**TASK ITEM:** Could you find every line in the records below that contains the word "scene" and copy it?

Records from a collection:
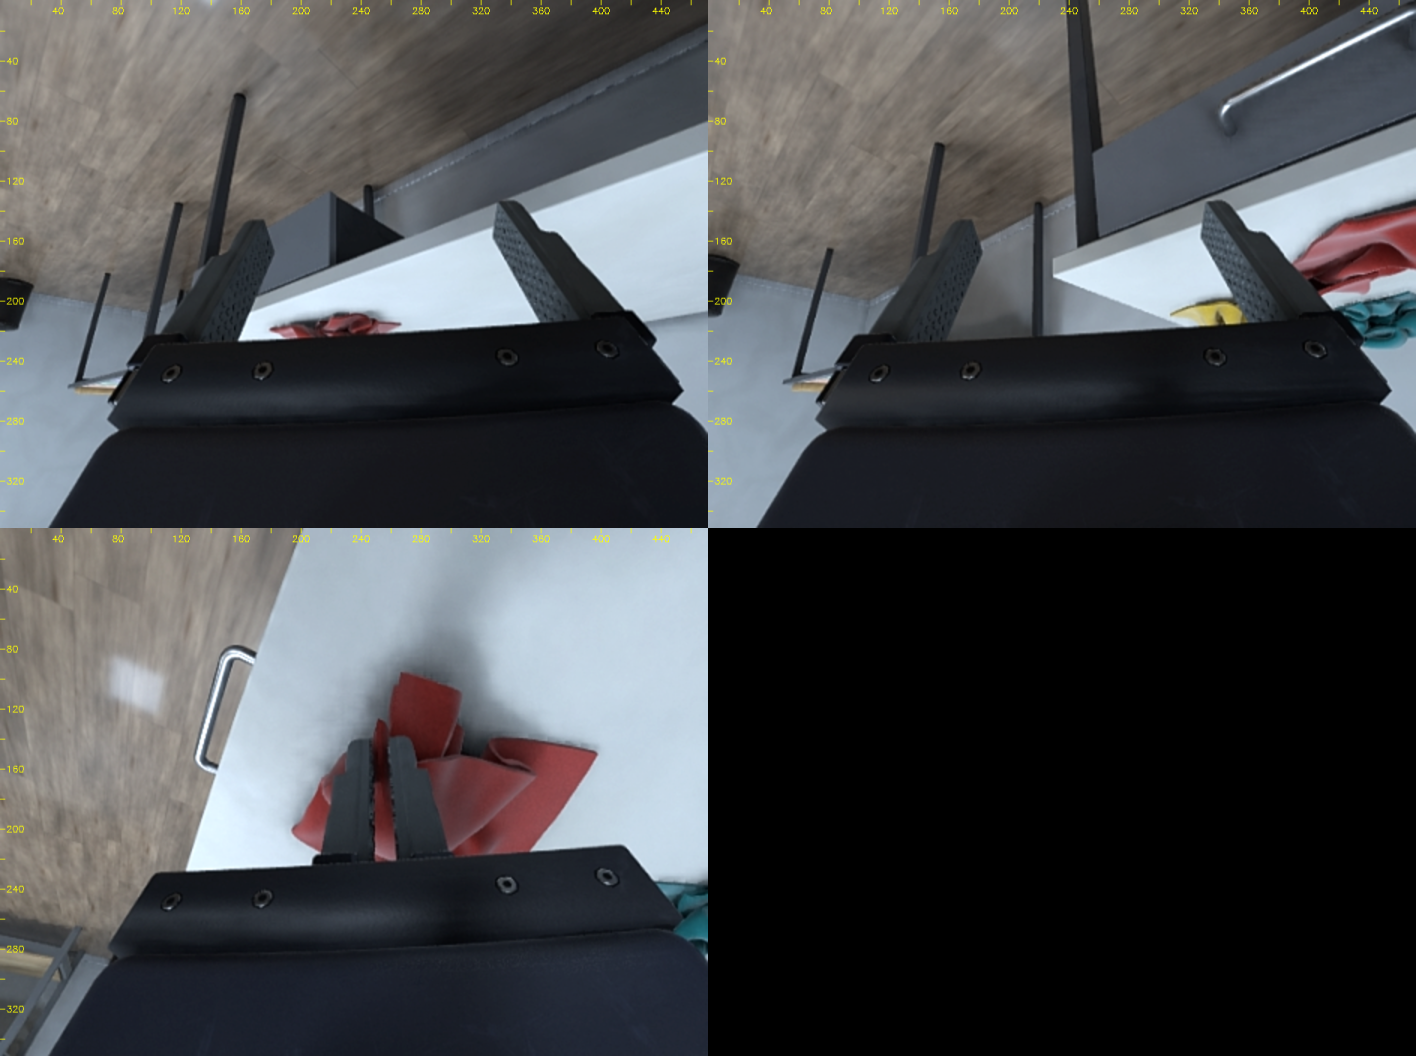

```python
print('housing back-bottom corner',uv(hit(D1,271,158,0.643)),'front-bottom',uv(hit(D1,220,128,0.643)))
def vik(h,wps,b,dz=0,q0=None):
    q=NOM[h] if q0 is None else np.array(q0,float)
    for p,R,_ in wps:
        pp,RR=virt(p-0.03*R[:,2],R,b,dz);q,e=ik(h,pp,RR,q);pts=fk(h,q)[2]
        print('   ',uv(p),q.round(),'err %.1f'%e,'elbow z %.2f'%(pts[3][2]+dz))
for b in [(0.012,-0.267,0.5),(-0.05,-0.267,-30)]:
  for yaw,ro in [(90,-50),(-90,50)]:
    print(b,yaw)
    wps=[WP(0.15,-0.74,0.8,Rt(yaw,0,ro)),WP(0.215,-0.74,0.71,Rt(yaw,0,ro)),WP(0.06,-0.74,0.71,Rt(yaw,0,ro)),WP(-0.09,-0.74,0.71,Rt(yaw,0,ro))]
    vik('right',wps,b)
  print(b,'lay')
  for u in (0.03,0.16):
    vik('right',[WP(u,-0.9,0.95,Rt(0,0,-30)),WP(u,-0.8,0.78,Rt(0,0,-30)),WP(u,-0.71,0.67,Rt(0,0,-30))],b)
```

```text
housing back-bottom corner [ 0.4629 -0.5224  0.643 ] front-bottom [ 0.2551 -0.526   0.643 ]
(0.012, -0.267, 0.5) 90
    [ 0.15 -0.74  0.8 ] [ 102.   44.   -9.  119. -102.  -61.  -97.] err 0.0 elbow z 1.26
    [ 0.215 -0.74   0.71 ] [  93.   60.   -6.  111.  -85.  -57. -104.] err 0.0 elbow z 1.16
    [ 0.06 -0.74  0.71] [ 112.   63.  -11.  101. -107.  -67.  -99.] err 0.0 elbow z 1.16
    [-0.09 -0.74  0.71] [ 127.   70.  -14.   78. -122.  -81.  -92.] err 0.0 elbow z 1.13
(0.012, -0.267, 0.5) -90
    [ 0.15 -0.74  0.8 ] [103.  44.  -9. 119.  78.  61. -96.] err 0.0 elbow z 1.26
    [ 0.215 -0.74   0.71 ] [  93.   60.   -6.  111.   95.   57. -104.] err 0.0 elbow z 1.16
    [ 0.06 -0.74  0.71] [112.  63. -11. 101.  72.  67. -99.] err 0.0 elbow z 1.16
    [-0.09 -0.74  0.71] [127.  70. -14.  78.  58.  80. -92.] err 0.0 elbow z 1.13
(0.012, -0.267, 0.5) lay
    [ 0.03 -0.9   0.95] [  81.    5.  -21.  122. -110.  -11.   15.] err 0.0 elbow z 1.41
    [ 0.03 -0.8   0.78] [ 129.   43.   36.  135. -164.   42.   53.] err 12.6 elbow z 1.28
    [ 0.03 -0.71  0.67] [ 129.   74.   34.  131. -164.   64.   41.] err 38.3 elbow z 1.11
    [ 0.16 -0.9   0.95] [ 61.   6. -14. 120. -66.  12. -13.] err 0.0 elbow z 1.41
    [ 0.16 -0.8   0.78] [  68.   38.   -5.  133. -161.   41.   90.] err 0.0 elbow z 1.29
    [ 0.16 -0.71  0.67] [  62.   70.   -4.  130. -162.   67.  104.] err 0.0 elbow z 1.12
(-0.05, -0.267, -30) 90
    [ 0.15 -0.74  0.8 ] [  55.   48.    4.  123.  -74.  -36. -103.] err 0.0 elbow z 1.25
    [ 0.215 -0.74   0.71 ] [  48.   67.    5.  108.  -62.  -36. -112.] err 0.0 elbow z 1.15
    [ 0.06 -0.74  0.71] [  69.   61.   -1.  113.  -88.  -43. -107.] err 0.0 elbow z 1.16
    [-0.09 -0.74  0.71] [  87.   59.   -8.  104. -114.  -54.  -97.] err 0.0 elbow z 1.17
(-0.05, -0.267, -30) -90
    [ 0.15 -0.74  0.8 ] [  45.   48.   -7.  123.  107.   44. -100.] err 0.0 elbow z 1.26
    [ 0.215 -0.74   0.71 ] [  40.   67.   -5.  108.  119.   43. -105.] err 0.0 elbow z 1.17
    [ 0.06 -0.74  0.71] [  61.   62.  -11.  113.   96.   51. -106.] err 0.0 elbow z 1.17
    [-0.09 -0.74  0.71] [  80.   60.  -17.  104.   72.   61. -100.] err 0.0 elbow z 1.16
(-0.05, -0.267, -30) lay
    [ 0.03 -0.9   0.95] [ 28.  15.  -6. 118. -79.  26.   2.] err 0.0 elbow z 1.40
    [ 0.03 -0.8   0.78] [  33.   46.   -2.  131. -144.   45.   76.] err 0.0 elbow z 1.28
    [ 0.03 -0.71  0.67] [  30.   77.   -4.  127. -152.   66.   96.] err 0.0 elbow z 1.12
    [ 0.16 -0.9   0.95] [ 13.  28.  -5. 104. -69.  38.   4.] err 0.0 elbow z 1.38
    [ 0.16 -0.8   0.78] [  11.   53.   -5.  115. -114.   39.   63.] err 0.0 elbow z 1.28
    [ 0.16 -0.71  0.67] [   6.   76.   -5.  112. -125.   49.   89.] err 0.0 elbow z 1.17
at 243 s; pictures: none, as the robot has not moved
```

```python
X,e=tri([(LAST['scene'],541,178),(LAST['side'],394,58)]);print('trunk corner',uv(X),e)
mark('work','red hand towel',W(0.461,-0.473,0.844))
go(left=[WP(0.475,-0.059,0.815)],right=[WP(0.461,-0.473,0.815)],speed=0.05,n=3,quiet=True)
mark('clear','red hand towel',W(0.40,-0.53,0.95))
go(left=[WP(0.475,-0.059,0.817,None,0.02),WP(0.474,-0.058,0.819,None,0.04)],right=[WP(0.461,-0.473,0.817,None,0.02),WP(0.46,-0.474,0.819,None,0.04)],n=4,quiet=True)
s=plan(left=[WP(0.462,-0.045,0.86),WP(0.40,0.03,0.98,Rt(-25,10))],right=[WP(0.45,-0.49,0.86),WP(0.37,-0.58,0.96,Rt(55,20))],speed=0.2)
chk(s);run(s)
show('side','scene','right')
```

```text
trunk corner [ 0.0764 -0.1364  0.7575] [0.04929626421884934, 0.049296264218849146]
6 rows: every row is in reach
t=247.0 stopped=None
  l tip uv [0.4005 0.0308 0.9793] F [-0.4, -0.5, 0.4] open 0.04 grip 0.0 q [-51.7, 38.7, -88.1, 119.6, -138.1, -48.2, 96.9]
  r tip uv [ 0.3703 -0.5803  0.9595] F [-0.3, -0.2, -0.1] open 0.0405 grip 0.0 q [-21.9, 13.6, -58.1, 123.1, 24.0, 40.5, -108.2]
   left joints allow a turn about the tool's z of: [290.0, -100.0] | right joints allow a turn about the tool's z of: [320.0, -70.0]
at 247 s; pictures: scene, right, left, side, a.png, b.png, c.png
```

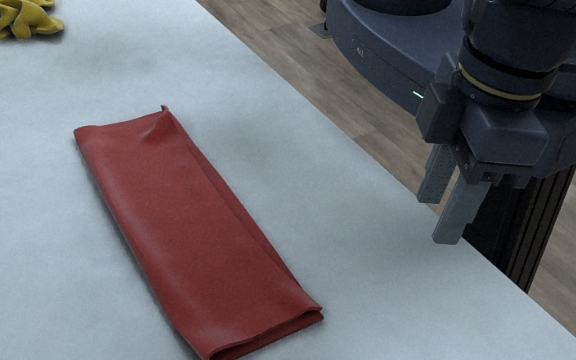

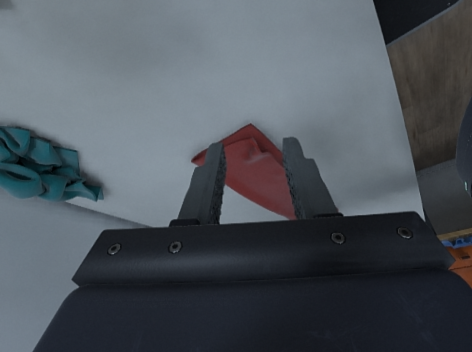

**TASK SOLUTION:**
X,e=tri([(LAST['scene'],541,178),(LAST['side'],394,58)]);print('trunk corner',uv(X),e)
show('side','scene','right')
at 247 s; pictures: scene, right, left, side, a.png, b.png, c.png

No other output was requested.